In the year of our Lord, Two Thousand Twelve, motion picture director Richard Schenkman reenacted the untold battle waged by our nation’s greatest president against a legion of the undead. Common folk have passed down a flawed narrative of this event down through generations, claiming that Abraham Lincoln was the arch nemesis Count Dracula.
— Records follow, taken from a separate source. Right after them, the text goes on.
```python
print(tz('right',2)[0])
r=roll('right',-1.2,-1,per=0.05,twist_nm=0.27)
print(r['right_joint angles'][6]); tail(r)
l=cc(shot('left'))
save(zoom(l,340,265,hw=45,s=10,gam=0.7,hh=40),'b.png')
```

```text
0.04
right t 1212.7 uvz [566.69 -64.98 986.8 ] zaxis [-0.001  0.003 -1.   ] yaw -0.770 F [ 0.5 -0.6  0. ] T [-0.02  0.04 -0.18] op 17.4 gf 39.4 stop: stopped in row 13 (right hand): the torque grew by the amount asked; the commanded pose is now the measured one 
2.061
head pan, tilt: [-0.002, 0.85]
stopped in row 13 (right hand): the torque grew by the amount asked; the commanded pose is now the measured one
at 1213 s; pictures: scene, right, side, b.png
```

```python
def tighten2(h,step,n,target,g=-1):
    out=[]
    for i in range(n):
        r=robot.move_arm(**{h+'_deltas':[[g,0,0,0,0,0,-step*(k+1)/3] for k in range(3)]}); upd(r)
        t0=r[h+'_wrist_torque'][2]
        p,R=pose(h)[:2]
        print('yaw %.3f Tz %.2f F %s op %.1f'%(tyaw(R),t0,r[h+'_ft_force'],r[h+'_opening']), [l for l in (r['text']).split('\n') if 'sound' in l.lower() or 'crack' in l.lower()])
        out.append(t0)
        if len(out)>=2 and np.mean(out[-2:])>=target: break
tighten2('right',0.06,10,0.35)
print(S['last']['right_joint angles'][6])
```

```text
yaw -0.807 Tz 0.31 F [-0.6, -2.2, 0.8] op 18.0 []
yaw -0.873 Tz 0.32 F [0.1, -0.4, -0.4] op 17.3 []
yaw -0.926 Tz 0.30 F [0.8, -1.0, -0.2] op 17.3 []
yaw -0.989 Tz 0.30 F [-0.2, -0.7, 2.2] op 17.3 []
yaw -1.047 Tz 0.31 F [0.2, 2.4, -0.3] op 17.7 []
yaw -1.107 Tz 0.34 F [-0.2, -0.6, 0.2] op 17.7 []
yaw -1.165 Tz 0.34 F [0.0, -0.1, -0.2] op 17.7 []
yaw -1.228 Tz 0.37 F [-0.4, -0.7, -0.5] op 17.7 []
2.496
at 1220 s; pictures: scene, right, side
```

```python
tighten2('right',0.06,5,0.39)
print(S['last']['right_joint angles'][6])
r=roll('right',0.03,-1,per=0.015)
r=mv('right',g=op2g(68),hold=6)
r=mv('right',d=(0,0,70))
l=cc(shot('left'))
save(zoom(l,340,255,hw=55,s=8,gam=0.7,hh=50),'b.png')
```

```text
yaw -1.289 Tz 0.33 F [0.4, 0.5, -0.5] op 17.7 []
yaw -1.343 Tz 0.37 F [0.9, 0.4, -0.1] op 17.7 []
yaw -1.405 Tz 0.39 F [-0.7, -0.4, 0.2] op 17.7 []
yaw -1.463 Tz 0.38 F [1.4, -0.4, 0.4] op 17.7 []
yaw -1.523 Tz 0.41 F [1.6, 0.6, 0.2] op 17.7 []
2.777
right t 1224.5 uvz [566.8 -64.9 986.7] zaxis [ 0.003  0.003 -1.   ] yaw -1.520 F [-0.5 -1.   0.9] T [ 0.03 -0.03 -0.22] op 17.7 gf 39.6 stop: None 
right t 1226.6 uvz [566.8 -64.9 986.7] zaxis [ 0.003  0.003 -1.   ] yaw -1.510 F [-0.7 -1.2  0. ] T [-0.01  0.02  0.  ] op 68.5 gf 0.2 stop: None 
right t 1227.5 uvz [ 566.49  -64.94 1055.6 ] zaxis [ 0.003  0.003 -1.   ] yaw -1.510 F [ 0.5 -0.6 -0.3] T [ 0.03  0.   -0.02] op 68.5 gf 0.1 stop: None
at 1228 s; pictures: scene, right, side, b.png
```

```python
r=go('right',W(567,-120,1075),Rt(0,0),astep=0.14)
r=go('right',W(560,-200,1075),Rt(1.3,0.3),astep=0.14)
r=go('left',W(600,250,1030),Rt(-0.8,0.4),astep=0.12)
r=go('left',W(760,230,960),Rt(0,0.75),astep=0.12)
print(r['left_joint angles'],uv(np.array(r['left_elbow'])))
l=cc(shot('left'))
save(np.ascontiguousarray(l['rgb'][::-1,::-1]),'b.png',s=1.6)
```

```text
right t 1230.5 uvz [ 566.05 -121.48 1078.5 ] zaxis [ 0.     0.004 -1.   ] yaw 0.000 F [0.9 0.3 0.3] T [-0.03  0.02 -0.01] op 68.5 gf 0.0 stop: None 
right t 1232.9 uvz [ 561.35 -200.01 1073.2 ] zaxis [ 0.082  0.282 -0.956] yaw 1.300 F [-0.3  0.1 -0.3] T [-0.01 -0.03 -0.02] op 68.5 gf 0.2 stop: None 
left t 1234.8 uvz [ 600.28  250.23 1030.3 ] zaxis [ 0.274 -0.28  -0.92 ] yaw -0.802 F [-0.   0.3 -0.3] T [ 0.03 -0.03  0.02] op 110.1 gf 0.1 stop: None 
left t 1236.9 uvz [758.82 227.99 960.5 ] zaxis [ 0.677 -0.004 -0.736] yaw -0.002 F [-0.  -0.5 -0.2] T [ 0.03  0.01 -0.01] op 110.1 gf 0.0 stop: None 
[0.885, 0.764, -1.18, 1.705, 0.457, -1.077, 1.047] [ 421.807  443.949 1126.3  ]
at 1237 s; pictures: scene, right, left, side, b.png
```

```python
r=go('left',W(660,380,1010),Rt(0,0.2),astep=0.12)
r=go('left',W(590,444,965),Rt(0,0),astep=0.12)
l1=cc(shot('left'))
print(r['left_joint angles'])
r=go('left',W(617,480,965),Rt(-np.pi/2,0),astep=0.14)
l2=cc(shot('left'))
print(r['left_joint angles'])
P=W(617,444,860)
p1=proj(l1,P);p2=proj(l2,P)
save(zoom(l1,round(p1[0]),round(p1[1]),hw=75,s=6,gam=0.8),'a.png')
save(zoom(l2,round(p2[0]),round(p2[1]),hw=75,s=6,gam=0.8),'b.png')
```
But those more attuned to history know that the most accurate account of this unforgettable tale the straight-to-video gore-fest Abraham Lincoln vs Zombies.
President Lincoln, armed only with his trusty scythe and steely resolve —and accompanied by his secret service, the very mature for his age 5-year-old Theodore Roosevelt, the rogue Confederate Pat Garrett, and a small band of Georgia prostitutes—engaged in a battle unlike any ever recorded, removing the heads of the ghoulish horde that threatened not only to sidetrack the war between North and South, but also to condemn the Union to eternal hellfire.
In relentless opposition to Lincoln’s vow to cleanse the earth of this ungodly infestation was General Thomas “Stonewall” Jackson. One-armed and wearing a beard of an authenticity only rivaled by the kind held on by ear straps, Stonewall refused to set aside the differences of the living, denying Lincoln full access to the weaponry that would have made the elimination of the zombies storming Fort Pulaski quite simple.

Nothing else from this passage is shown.